For flavorings, I like to add a little bit of ground coffee and cinnamon. The two of these give a nice, deep roasted flavor and just a little bit of spice from the cinnamon. You can also add little bit of ground ginger to give just a little bit more som-something. 

Time to make the scones! 

Recipe

3/4 cup organic whole wheat flour 

1/4 cup kamut flour (you can also use spelt flour) 

1/4 cup rolled oats 

2 tbsp ground flax seeds

2 tbsp coconut sugar

1 tbsp ground coffee 

1 tsp cinnamon 

1 tsp baking soda 

1 tsp baking powder 

1/3 cup chopped cashews 

1 large super ripe banana 

1/3 cup chopped Deglet-Noor dates (about 6-7 dates) 
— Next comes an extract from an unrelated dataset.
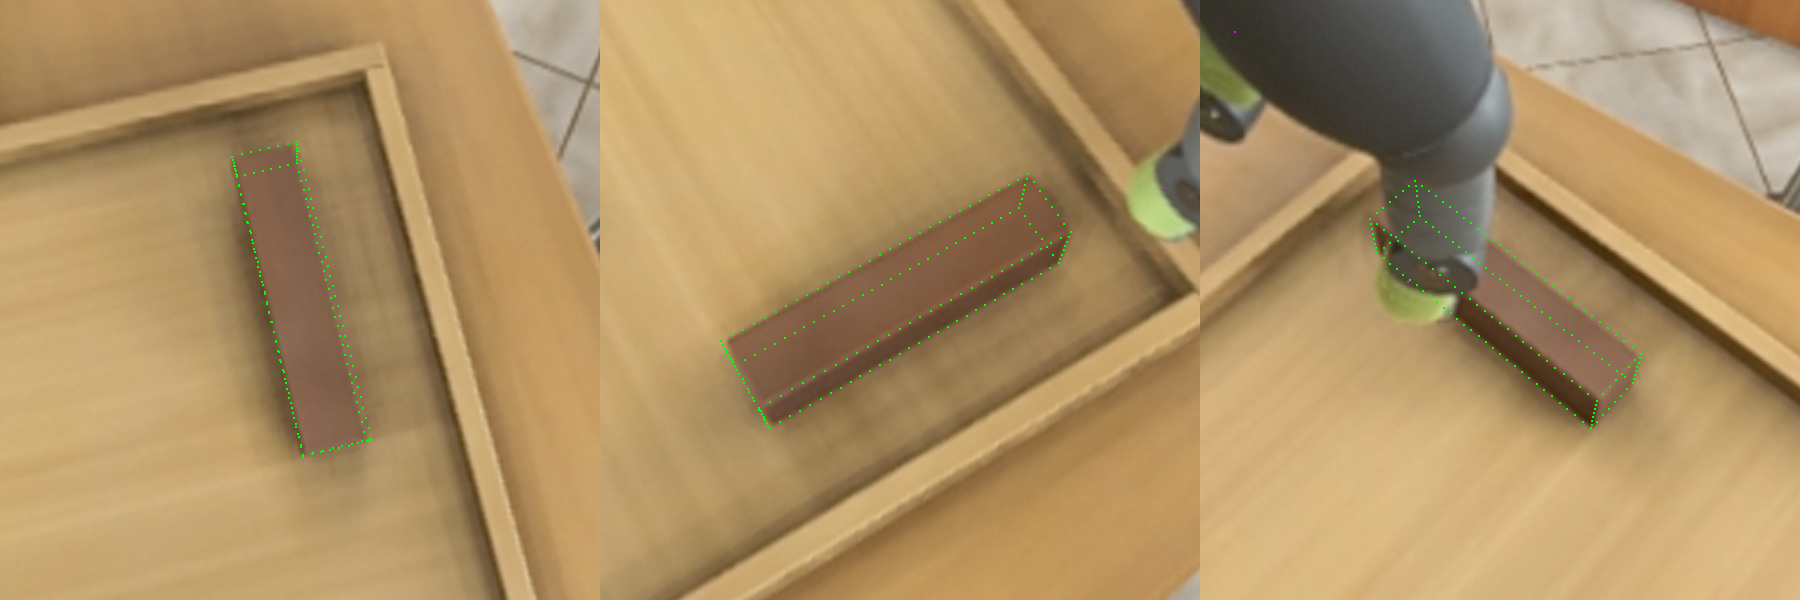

3 tbsp avocado or olive oil 

2 tbsp tahini 

1/4 cup almond milk 

1 tbsp almond milk + 1 tbsp coconut sugar for topping scones, mixed together 

Preheat the oven to 375F and line a baking sheet with parchment paper

In a small bowl, soak the dates in boiling water for 15 minutes (this will make them easier to blend). 
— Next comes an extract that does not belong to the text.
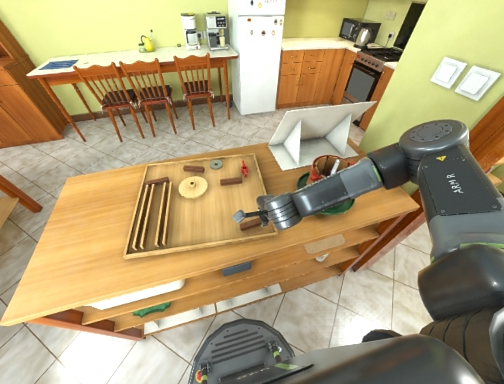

In a large bowl, whisk together the flours, rolled oats, flax, coconut sugar, coffee, cinnamon, baking powder, baking soda, salt and cashews. 

Drain the dates from the water. In a food processor, add the dates, banana, oil and tahini and blend until smooth. Add the almond milk and blend again. 

Pour the wet ingredients into the dry ingredients and stir together until the flour is absorbed and you get a dough that holds it shape, but isn’t too dry. 

Divide dough into 6 parts, shape into thick discs. Slice an “X” into the top of each disc with a sharp knife. Brush with the almond milk and coconut sugar mixture. 

Bake for 20 to 23 minutes, until the tops start to turn a darker golden brown. Enjoy warm with a schemer of vegan cream cheese.